When a new topic or issue emerges in the room, teachers go to the library and get many books for children to explore. The books focused on diverse cultures, body types, skin tones, and family structures. Adults can help children increase their awareness and understanding of their individual and social identity and its aspects (race, ethnicity, gender, ability) by inviting them to explore their characteristics and finding the words that best describe those characteristics. While reading literature on positive racial identities, children could engage with and relate to the content. Bodies are Cool by Tyler Feder became a quick favorite with its engaging illustrations and depictions of varying body types. Children pointed out similarities with their bodies and people they knew (family members and loved ones). They practiced generalization skills when every child shared a previous experience/idea that were prompted by illustrations/situations presented in the stories. For example: “My grandma has a breathing machine; she uses it to sleep well at night” Teachers encouraged children to elaborate on these ideas and express complete sentences. When they chose words to describe themselves and people, some children gravitated to the words black, white, boy, girl. Others preferred to develop their terms to describe people and themselves, such as brown, pink, person with glasses, person with a dress. Teachers also compared ethnicities, and children realized the coexisting similarities in skin color and physical appearance compared to the differences in languages and culture; noticing that a teacher and a peer were very similar physically but came from different countries.

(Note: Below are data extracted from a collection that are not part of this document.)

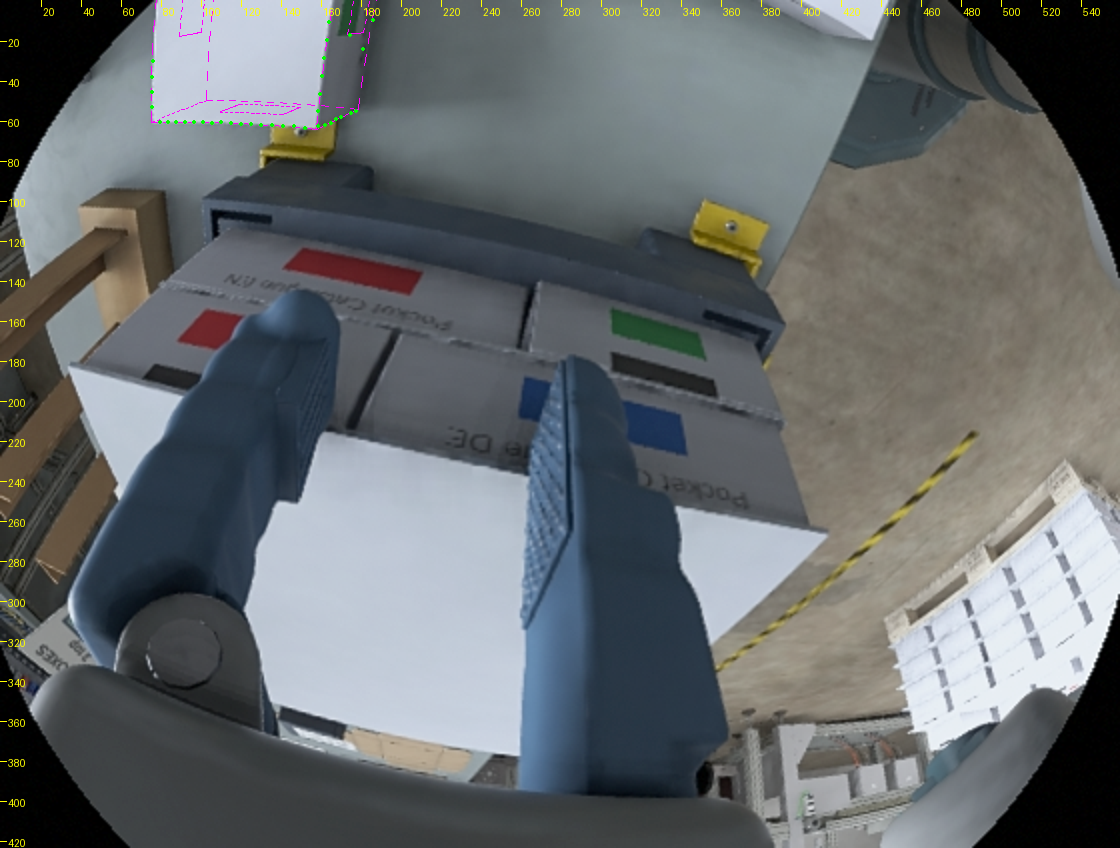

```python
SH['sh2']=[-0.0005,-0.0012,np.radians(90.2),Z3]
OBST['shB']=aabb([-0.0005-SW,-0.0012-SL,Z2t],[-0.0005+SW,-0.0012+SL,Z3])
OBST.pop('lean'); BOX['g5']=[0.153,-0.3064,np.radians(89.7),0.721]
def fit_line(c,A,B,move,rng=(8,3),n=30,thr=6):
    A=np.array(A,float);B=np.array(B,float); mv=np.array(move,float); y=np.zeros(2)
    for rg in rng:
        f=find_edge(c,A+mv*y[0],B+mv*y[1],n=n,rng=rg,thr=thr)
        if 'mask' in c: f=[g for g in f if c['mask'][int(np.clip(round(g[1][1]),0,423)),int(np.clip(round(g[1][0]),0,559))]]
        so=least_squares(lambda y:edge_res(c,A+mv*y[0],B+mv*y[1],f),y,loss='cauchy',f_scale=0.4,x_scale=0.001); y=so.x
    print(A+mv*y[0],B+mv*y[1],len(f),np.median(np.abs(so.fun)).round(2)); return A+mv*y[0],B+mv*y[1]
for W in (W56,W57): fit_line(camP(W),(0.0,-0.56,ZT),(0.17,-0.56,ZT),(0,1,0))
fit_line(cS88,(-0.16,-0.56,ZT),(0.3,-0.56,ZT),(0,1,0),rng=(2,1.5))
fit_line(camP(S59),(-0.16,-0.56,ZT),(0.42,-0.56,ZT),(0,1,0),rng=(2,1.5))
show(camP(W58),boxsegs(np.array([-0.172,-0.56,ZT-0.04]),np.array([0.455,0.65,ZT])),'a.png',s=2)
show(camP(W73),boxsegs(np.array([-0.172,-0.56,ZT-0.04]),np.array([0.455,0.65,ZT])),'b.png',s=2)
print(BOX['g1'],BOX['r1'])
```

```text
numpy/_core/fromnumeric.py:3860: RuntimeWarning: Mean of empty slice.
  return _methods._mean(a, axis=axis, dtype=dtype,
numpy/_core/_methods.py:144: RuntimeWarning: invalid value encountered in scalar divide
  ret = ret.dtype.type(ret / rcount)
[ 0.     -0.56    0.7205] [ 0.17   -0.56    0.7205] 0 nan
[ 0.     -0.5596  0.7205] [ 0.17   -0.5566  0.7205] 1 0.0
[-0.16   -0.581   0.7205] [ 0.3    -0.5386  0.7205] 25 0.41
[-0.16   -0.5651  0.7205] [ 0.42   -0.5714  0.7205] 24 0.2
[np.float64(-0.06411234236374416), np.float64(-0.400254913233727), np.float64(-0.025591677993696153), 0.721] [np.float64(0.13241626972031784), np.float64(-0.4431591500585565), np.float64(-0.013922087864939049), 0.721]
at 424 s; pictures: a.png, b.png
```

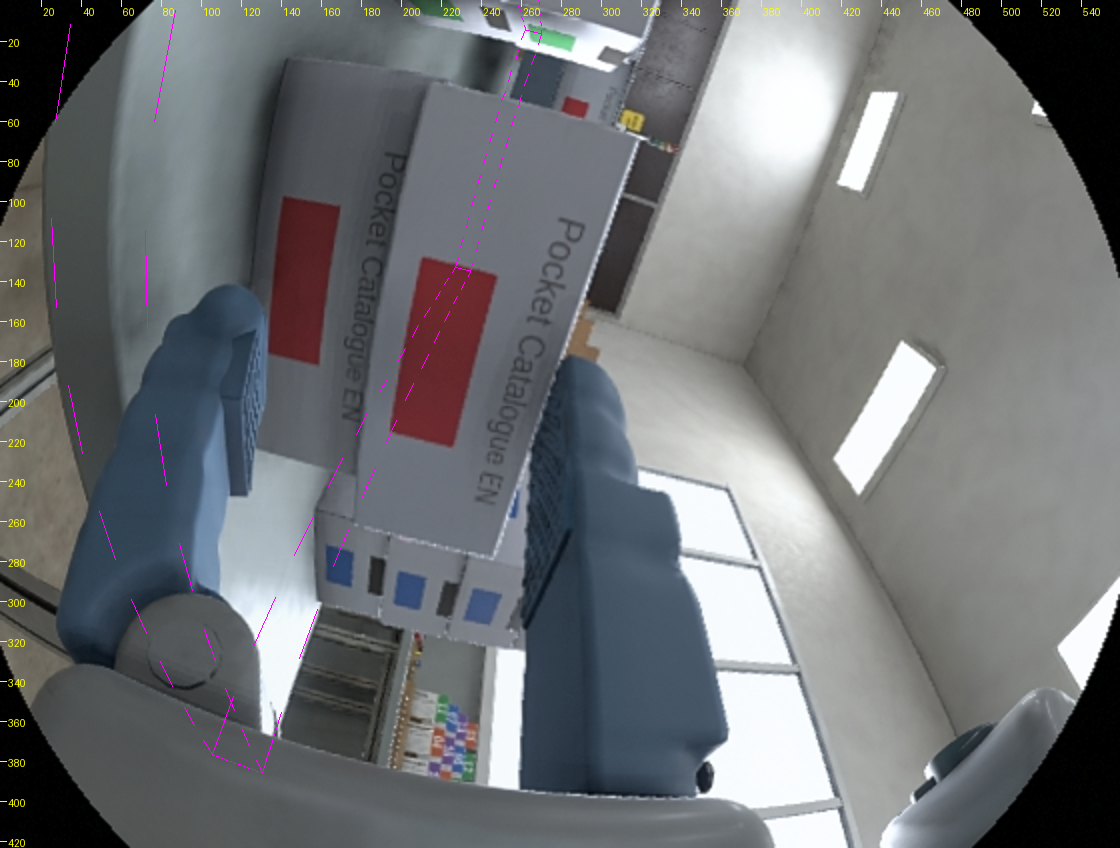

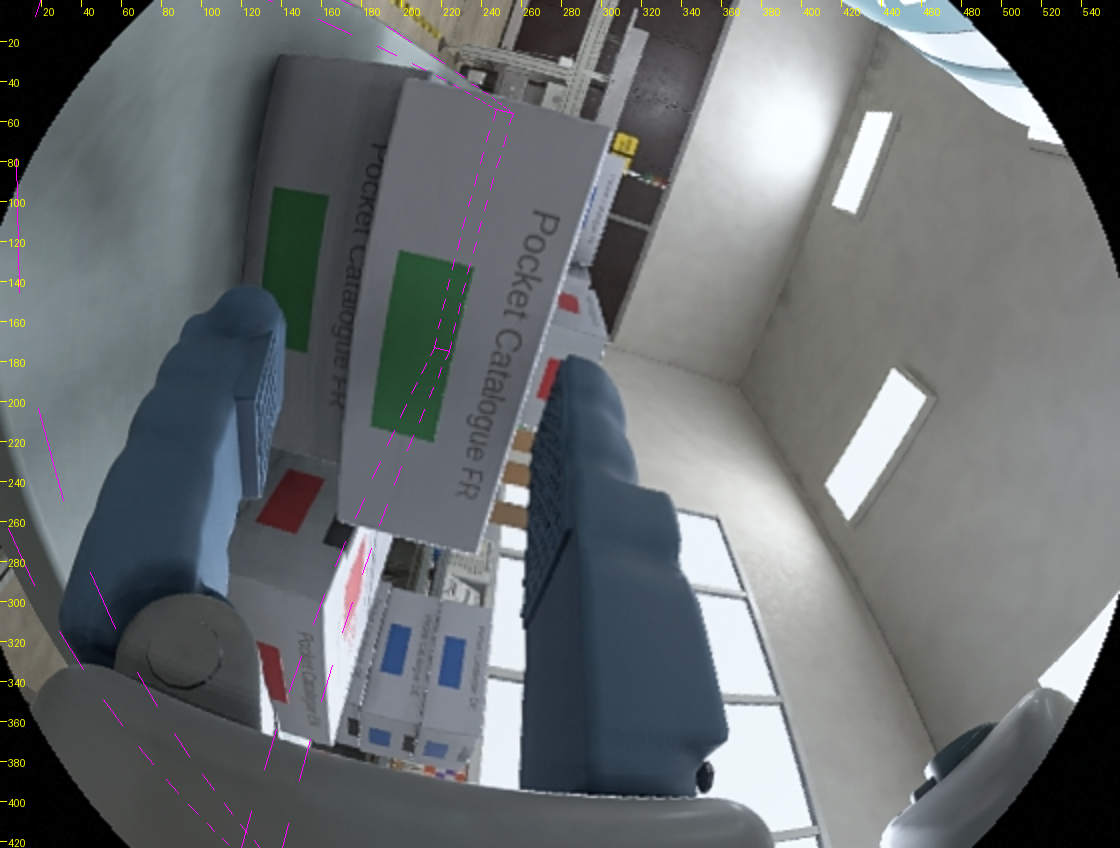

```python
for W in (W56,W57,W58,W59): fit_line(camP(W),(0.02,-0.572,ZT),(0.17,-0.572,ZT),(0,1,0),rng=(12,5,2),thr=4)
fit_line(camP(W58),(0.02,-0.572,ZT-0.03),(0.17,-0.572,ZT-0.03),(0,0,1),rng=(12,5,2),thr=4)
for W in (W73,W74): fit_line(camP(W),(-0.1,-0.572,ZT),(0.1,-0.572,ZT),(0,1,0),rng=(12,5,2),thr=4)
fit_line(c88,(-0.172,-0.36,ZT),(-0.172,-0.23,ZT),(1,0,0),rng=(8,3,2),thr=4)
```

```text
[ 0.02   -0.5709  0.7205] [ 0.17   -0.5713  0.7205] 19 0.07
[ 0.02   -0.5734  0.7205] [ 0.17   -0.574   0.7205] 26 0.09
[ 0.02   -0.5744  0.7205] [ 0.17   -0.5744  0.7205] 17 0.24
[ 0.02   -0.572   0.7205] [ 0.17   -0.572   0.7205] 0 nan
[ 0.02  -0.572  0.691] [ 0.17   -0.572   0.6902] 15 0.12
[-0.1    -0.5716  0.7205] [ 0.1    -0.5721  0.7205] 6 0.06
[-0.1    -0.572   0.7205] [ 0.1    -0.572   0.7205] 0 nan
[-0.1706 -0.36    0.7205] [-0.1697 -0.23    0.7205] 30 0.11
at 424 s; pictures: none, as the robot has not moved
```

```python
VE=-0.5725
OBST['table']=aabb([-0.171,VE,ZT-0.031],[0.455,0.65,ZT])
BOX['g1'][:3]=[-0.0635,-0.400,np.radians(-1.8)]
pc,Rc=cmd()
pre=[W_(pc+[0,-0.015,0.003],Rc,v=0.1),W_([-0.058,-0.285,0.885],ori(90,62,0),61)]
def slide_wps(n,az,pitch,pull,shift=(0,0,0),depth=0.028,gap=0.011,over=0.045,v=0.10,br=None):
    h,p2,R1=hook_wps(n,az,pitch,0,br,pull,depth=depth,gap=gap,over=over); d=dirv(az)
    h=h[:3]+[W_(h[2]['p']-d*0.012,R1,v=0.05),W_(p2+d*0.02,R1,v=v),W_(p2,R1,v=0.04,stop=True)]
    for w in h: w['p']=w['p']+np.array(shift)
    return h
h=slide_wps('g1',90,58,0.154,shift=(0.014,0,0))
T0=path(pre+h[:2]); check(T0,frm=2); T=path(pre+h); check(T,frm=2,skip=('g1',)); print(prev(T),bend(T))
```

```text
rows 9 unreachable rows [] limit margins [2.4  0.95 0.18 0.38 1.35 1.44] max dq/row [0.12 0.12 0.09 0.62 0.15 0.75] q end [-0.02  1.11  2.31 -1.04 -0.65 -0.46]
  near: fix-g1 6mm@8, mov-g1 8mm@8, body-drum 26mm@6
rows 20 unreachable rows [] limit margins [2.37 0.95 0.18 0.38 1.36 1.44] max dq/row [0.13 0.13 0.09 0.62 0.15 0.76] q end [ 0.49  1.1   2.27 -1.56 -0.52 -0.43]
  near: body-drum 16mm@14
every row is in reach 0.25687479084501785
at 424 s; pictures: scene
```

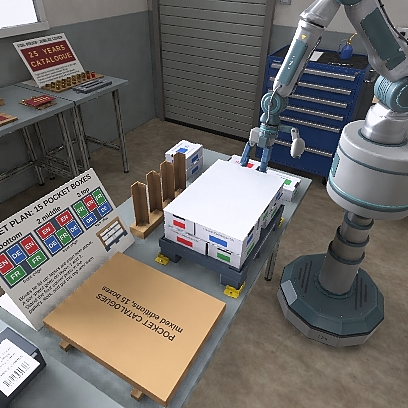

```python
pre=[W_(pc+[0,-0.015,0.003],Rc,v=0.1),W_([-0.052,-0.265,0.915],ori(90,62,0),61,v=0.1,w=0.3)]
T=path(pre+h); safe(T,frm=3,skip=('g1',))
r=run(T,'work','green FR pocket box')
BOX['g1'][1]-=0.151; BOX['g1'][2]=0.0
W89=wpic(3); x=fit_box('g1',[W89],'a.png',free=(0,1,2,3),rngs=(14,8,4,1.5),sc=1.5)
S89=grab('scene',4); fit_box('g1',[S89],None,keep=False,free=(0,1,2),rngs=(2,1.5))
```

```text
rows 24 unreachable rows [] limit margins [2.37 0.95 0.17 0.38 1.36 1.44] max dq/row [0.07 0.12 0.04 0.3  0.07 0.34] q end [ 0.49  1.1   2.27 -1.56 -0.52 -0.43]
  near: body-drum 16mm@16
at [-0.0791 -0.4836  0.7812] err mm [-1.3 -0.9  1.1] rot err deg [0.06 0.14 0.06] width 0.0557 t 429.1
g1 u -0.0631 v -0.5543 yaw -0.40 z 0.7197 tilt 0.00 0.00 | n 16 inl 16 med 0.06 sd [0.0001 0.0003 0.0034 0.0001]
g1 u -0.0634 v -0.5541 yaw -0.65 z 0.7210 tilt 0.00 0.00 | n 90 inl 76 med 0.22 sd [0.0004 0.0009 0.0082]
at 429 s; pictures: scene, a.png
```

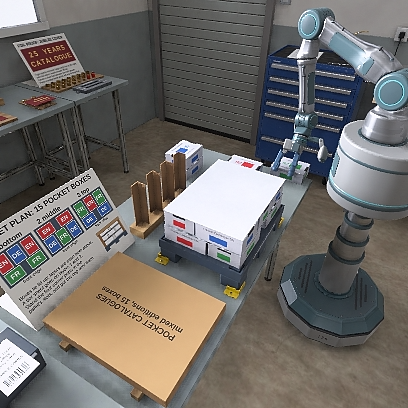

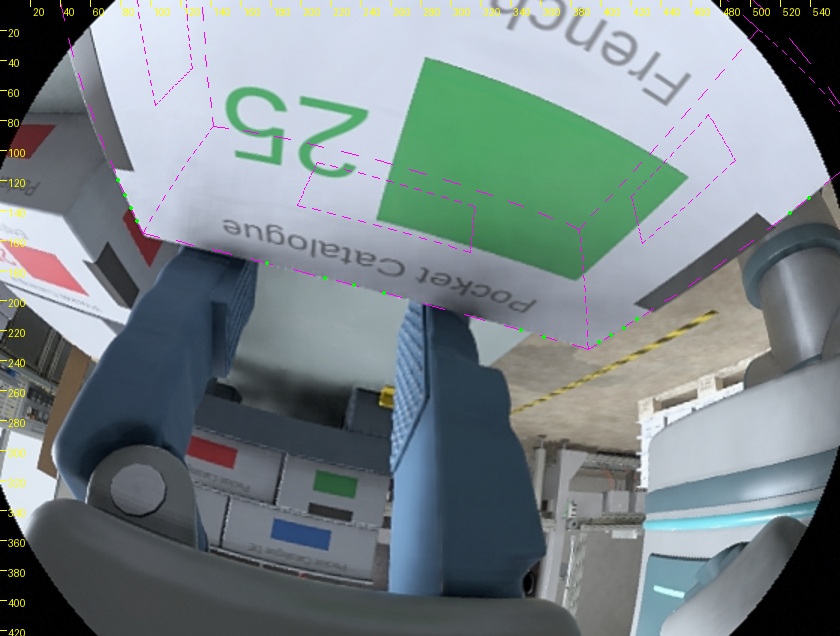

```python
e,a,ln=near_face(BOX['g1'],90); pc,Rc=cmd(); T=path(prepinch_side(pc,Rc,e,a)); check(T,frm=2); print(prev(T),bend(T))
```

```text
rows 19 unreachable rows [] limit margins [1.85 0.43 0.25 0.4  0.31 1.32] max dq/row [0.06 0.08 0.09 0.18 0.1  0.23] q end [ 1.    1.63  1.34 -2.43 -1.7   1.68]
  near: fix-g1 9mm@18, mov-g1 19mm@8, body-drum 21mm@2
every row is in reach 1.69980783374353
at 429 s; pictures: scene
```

After looking at the book, Bodies are Cool by Tyler Feeder the class started to discuss what makes each child different. They considered skin color, hair color, eye color, shape, size, and many other ideas. They started an art exploration by looking at their hands finding a multi-Cultural crayon color or marker that matched their skin tones. They traced their hands and added details. Some children added moles and freckles or scrapes and cuts. Others requested primary colors to add painted fingernails. In the end, they had 18 unique hands. One thing discovered though, was that the markers and crayons were not exact copies of their skin tones so that lead to mixing their own paint to get the perfect color. This turned out to be harder than expected. Children used varying amounts of brown, white, black, red, yellow, and blue.
After making individualized shades, children wanted to use the paint to create self-portraits. First, they studied appearances in mirrors before using pencil to draw out features. Next, children used photos of themselves to create an image of their face. Teachers provided the children with both pieces of art and discussed which and why they liked it and then they continued to add art mediums and create a self-portrait. After that, children outlined their pencil marks in black marker, finishing by using the custom skin tone paints. While this project was occurring in the classroom, children were also interested in Baby Yoda and were labeling diagrams of his body parts. With the extra pencil sketch of children’s self-portraits, children wanted to label parts of their faces. Teachers and children worked on adding words, either upper or lower case, depending on each child’s fine motor development like eyes, nose, and ears.
As you can imagine this project and process took weeks going into months. Children kept bringing new ideas and questions to teachers and continued to explore new conversations and topics. At the end of the project work, teachers plan to bring this all together and have children make their own body collages with their self-portraits, photos, hands and customs skin tone paint swatches. Teachers and children will discuss similarities and differences and support each child to formulate their own words to describe their own self-identify and who they feel they are.